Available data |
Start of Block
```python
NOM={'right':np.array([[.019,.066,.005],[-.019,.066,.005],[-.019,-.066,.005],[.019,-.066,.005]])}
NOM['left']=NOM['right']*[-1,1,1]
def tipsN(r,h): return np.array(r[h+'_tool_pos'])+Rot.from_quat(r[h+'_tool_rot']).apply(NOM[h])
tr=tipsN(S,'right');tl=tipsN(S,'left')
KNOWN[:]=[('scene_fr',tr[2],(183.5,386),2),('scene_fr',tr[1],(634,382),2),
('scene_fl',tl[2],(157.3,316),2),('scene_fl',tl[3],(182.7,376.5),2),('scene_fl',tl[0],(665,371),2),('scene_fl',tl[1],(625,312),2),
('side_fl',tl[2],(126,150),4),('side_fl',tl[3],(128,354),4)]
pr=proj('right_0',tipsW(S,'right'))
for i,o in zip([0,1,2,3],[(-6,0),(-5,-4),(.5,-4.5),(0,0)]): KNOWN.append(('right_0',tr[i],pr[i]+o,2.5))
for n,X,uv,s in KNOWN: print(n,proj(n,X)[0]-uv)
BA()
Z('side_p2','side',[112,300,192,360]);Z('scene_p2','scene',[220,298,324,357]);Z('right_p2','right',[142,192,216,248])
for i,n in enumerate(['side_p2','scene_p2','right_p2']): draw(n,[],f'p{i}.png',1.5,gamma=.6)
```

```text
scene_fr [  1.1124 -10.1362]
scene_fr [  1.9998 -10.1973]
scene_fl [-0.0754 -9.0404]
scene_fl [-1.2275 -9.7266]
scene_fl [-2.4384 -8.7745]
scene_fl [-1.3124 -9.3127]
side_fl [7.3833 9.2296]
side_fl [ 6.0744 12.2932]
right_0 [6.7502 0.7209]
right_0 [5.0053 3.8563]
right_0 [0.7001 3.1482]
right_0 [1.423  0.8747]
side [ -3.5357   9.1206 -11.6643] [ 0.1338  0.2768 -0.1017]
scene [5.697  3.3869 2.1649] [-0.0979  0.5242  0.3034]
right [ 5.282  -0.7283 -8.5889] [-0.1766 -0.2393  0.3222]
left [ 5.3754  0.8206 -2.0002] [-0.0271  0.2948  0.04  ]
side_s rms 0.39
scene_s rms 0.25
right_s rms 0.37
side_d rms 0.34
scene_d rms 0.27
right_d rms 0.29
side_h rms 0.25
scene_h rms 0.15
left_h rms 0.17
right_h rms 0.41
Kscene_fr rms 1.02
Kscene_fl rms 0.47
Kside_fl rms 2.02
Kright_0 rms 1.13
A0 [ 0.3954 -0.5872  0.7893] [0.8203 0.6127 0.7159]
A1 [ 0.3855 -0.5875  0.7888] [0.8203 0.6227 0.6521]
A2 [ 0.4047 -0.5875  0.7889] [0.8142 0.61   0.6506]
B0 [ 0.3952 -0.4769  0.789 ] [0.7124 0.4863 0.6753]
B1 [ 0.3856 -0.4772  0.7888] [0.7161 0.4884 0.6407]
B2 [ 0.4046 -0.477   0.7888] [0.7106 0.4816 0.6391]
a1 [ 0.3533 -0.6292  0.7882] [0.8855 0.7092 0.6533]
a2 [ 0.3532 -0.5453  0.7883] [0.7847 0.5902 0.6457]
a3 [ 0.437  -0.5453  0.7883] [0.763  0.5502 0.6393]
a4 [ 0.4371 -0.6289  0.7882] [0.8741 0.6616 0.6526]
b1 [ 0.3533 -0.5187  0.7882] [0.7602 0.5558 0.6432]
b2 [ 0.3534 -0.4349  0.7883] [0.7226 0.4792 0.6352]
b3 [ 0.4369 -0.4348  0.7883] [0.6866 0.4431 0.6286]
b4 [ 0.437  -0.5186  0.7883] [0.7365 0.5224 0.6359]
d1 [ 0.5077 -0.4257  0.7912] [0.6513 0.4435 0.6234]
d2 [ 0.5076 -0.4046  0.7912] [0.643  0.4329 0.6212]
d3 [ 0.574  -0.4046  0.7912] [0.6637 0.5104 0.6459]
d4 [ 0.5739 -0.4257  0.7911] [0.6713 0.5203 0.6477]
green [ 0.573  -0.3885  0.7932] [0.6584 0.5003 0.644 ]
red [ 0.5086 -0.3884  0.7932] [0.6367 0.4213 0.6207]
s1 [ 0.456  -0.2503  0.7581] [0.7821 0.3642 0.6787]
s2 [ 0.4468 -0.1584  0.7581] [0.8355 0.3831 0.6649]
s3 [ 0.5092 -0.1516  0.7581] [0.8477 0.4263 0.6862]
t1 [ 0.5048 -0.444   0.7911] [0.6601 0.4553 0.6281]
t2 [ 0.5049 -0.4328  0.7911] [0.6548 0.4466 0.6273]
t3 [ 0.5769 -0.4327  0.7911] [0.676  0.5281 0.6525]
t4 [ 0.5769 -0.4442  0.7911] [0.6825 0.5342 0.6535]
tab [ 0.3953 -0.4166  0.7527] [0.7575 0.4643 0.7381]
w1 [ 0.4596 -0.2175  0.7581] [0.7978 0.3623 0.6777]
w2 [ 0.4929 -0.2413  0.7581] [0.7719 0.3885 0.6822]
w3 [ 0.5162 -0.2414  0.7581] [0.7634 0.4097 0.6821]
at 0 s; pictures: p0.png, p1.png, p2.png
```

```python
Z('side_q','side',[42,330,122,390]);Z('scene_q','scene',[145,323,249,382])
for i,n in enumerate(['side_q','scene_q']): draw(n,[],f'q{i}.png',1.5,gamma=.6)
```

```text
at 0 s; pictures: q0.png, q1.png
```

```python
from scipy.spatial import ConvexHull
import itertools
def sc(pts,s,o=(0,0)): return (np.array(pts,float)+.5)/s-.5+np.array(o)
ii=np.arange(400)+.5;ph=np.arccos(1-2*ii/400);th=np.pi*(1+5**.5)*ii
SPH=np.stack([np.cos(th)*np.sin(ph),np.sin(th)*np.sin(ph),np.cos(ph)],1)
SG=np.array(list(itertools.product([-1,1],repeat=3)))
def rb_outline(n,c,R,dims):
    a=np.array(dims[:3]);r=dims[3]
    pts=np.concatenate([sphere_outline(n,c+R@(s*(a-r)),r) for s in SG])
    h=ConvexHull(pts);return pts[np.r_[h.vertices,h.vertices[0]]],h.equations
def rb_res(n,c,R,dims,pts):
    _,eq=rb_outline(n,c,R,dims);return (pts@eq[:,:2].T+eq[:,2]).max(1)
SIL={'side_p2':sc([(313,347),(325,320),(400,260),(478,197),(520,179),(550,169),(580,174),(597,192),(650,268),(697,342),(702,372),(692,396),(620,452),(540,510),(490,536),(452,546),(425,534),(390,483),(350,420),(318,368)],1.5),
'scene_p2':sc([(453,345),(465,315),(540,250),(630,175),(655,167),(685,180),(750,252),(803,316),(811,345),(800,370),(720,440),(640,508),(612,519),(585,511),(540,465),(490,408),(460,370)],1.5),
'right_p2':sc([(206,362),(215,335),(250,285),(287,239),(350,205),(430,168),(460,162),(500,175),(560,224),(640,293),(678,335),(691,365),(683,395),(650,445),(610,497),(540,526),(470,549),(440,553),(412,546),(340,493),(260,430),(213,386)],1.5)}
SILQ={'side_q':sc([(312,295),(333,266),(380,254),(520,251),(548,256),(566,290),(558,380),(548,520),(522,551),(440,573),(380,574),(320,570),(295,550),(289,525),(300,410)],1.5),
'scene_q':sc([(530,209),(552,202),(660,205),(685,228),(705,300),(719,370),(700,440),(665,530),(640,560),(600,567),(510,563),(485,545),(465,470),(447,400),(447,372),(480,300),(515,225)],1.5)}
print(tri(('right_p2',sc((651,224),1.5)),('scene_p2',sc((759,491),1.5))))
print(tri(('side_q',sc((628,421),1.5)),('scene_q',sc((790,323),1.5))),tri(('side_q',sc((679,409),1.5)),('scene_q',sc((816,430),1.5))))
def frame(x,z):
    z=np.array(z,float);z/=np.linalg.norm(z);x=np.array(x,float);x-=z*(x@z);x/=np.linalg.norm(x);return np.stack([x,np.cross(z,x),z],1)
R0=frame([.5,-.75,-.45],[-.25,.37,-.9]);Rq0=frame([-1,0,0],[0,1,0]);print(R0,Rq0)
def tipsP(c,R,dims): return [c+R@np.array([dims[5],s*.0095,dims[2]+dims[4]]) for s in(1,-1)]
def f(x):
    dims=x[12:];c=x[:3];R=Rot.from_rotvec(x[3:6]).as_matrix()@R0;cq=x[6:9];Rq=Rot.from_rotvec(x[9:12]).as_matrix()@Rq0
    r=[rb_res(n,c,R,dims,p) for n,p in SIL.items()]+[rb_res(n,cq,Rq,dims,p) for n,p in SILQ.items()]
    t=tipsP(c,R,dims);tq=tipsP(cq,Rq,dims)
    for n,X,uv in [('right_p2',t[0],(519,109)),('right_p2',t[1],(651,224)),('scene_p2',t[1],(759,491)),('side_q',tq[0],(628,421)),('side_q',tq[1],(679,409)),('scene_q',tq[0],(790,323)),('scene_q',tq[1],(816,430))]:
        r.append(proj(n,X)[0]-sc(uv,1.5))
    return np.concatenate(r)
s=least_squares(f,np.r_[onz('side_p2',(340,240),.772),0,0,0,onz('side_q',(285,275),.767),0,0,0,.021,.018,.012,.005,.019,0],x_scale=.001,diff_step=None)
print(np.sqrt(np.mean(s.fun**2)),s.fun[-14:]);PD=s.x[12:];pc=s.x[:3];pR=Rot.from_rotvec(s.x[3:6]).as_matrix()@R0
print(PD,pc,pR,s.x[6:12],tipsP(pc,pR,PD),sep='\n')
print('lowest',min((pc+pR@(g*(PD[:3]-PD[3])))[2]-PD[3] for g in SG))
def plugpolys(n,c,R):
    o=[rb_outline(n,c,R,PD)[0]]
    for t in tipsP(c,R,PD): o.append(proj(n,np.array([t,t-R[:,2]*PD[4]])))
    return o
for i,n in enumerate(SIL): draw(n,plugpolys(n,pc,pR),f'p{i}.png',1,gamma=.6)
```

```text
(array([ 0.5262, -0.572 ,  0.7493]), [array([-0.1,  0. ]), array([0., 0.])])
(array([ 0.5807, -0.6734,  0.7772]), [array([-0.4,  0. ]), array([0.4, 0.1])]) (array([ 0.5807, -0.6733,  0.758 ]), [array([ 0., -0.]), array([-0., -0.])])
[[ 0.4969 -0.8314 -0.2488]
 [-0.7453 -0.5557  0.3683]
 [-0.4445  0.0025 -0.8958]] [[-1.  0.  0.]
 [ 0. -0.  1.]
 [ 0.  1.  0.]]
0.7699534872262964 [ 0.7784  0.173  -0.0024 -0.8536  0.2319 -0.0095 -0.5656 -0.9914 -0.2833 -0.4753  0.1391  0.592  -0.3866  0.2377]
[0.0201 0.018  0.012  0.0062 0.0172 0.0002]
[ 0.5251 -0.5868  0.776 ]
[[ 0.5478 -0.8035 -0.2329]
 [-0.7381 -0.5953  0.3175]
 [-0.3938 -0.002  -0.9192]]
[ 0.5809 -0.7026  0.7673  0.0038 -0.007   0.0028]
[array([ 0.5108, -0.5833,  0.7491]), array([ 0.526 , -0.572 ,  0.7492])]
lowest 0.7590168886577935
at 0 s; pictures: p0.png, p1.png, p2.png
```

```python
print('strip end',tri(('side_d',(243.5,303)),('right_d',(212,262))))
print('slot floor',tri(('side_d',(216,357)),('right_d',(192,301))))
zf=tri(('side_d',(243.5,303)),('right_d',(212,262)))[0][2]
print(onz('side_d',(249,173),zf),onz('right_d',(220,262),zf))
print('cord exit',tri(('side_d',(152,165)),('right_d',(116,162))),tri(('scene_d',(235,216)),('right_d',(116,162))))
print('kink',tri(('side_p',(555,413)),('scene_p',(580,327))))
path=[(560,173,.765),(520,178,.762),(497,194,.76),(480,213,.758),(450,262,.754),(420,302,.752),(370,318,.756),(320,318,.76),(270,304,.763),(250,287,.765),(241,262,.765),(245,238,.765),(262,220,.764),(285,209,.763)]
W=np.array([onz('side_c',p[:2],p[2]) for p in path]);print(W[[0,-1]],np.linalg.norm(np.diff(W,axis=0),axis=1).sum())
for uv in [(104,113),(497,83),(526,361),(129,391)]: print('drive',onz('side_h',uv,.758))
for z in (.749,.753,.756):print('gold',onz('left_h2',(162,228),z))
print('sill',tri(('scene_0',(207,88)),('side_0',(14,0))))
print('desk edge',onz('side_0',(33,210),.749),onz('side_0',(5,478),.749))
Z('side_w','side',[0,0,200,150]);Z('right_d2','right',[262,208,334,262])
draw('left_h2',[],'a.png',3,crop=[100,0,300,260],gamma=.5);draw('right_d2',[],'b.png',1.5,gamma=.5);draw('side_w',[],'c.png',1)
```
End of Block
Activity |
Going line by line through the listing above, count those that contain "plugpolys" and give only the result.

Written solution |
2